Shareholders of business development company (BDC) TICC Capital Corporation did not approve TICC’s planned sale of the investment management contract to Benefit Street Partners (BSP) at a special meeting today (22 December).
While more than 50 percent of the shareholders voted for the agreement, the BDC failed to gather the 67 percent majority required for the transaction to pass. “As a result, the change of control of the adviser will not occur and the company will continue to be managed under the existing investment advisory agreement,” read a statement from TICC.
The underperforming BDC has been the subject of several rival bids in recent months. TPG Specialty Lending (TSLX) and NexPoint Advisors, an affiliate of Highland Capital Management, submitted competing bids for the BDC after Benefit Street signed its original agreement.

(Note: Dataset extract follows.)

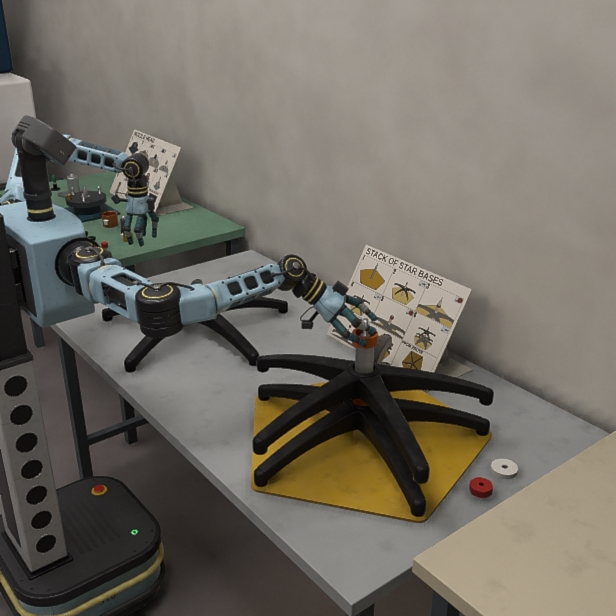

BSP and the two parties have all since updated their offers with better benefits for shareholders. TSLX and NexPoint have been urging TICC shareholders to vote against the BSP proposal, though the adverse vote will not force TICC’s board to engage with either of the rival bidders.

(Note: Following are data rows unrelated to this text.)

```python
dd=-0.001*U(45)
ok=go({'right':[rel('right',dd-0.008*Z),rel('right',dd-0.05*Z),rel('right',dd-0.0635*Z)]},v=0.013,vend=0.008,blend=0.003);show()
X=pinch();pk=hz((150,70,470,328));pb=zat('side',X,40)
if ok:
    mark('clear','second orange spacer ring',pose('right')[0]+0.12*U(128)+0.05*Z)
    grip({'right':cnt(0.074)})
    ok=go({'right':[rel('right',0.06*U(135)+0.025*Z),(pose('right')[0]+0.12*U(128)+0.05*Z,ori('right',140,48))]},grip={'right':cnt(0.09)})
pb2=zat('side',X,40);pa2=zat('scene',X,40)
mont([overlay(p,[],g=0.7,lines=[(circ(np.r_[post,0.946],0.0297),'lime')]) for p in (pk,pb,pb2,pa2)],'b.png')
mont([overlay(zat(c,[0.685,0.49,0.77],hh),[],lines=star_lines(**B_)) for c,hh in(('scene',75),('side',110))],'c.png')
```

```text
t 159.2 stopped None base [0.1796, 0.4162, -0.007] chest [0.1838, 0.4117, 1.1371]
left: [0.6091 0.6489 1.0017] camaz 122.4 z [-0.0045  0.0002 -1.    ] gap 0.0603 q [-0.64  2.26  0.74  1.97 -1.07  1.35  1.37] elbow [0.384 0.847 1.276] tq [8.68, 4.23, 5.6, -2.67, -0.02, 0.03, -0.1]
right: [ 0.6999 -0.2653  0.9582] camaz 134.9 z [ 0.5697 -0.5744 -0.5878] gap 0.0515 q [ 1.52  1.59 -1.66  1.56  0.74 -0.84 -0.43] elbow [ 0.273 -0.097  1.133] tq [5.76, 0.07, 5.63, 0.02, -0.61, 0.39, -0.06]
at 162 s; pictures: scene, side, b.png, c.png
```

TICC today reaffirmed that it will retain its current investment advisor, partly owned by some of the BDC’s senior management. “Although the proposed transaction was not approved, we were pleased to achieve support from over 50 percent of shares present at the meeting and are grateful for the feedback we have received from shareholders and others throughout this process,” said Jonathan Cohen, chief executive of TICC. “We look forward to continuing to execute on our strategy of rotating out of lower-yielding, more liquid corporate loans, into higher-yielding, middle-market loans, repurchasing shares, lowering leverage and continuing our ongoing dialogue with our stockholders.”
On Wednesday December 23, the chief executive of BSP, Tom Gahan and the firm's president, Rich Byrne, issued an open letter to TICC shareholders welcoming the majority vote in favour but expressing disappointment that it had fallen short. They also reaffirmed their commitment to the deal: “We plan to continue to evaluate ways to help deliver value to TICC stockholders and remain committed to being a leader in the BDC sector.”
Commenting on the decision, Josh Easterly, chief executive of TSLX, said: “TICC has already endorsed the need for change in its argument in support of the BSP transaction, and with today’s rejection of the conflicted BSP transaction, TICC’s board now must follow through on its mandate to maximize value for stockholders by engaging with TSLX.”
TICC’s board has so far showed no signs of engaging with either TSLX, NexPoint or any other competing party. A spokeswoman for the BDC couldn’t immediately provide comment on whether the directors plan to entertain these or other offers.
This article was updated on 24 December to include a reference to BSP's open letter restating their commitment to the deal and entering the BDC sector.